Deep learning, it is a subset of machine learning which is further a subset of Artificial Intelligence. It focuses on creating a large artificial neural network that are capable of making accurate data-driven decisions.
Before getting into the details we must have a basic understanding of machine learning.
What is Machine Learning?
In machine learning we provide computer a model referring which it can evaluates the examples. It is far different approach from providing a computer with massive list of rules that it should use to solve complex problems.
Along with the model we also provide computer a small set of instructions that it can use to modify the model when it makes mistakes.
The most known examples of machine learning are:
- Speech and image recognition
- Traffic alerts in Google map
- Google Translations
- Chatbots & many more…
This technology has the ability to recognize the patterns in the data observed and based on this observation they can predict the future outcome. Like based on your online purchase Amazon offers you a deal, based on recently watched movies, Netflix proposes your similar kind of movies.
Although these systems are referred as ‘smart’ but most of them do not learn or themselves on their own. Some human intervention is required in the form of programming. On the other hand, deep learning can do this job automatically.
Deep Learning in Artificial Intelligence
- What is Deep Learning?
- How Deep Learning Works?
- Deep Learning Methods
- Applications of Deep Learning
- Future Scope
What is Deep Learning?
Deep learning emerged as a research area in the field of machine learning where the basic idea is learning from examples. Deep learning creates a deep-hierarchical levelled learning architecture that imitates the biological neuron network of human brain.
The actual biological neural network can make approximate predictions with the single layer of neurons. However, with the additional hidden layers of neurons, the network can optimize and refine the data for accuracy.

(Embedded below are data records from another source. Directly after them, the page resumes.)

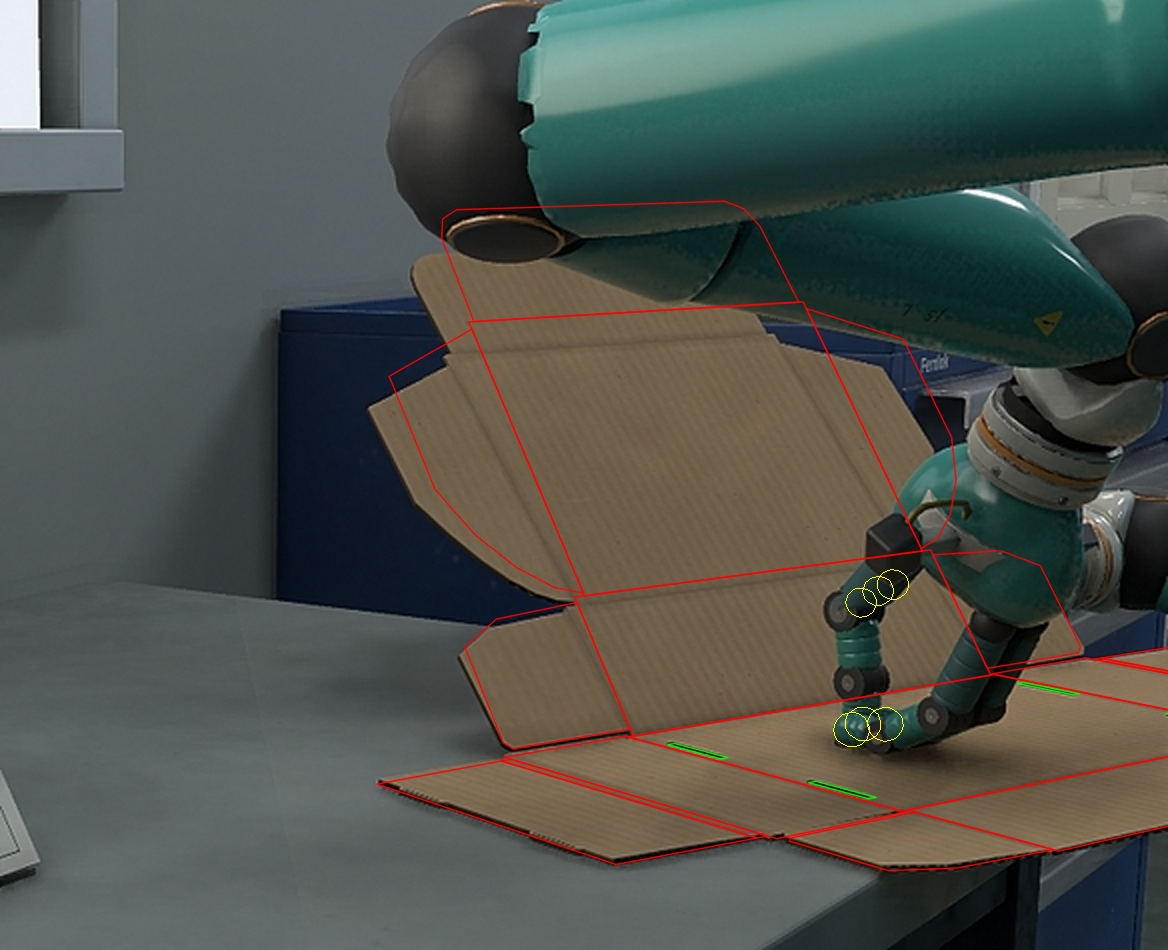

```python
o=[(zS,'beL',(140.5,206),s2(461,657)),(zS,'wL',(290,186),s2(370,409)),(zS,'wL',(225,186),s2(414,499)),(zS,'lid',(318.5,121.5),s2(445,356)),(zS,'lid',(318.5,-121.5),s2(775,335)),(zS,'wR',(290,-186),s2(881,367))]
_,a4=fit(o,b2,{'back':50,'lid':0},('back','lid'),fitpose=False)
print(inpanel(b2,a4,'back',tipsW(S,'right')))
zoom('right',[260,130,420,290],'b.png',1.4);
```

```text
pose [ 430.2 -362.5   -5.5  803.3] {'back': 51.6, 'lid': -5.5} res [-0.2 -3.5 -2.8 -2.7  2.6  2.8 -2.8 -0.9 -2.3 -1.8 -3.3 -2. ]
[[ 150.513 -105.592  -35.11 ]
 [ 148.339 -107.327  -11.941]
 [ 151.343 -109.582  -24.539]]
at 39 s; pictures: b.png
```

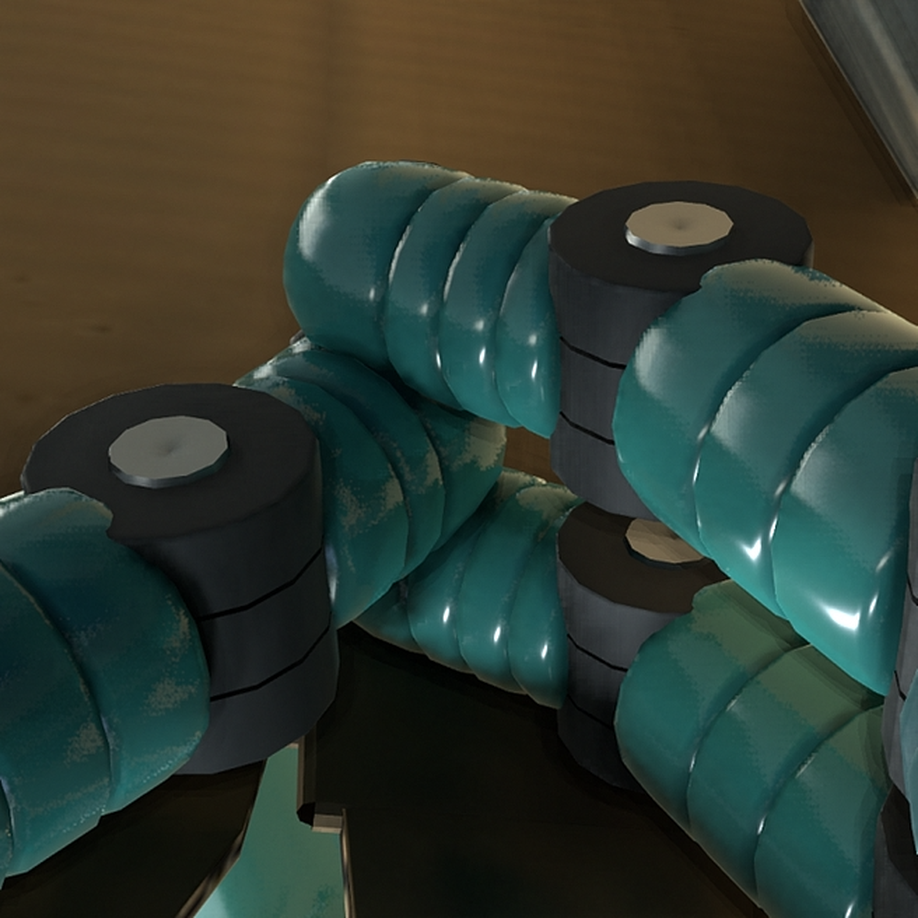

Now, having many hidden layers in artificial neural network is deep learning. But remember, more is number of layers means longer training and slower usage. We refer the artificial neural network with many layers as Deep Neural Network (DNN) where each layer is capable of performing complex operations.
How Deep Learning Works?
The Deep Neural Network imitates neural network of human brain. Like, biological neural network is made up of millions of interconnected neurons, the artificial neural network is made up of interconnected artificial neuron.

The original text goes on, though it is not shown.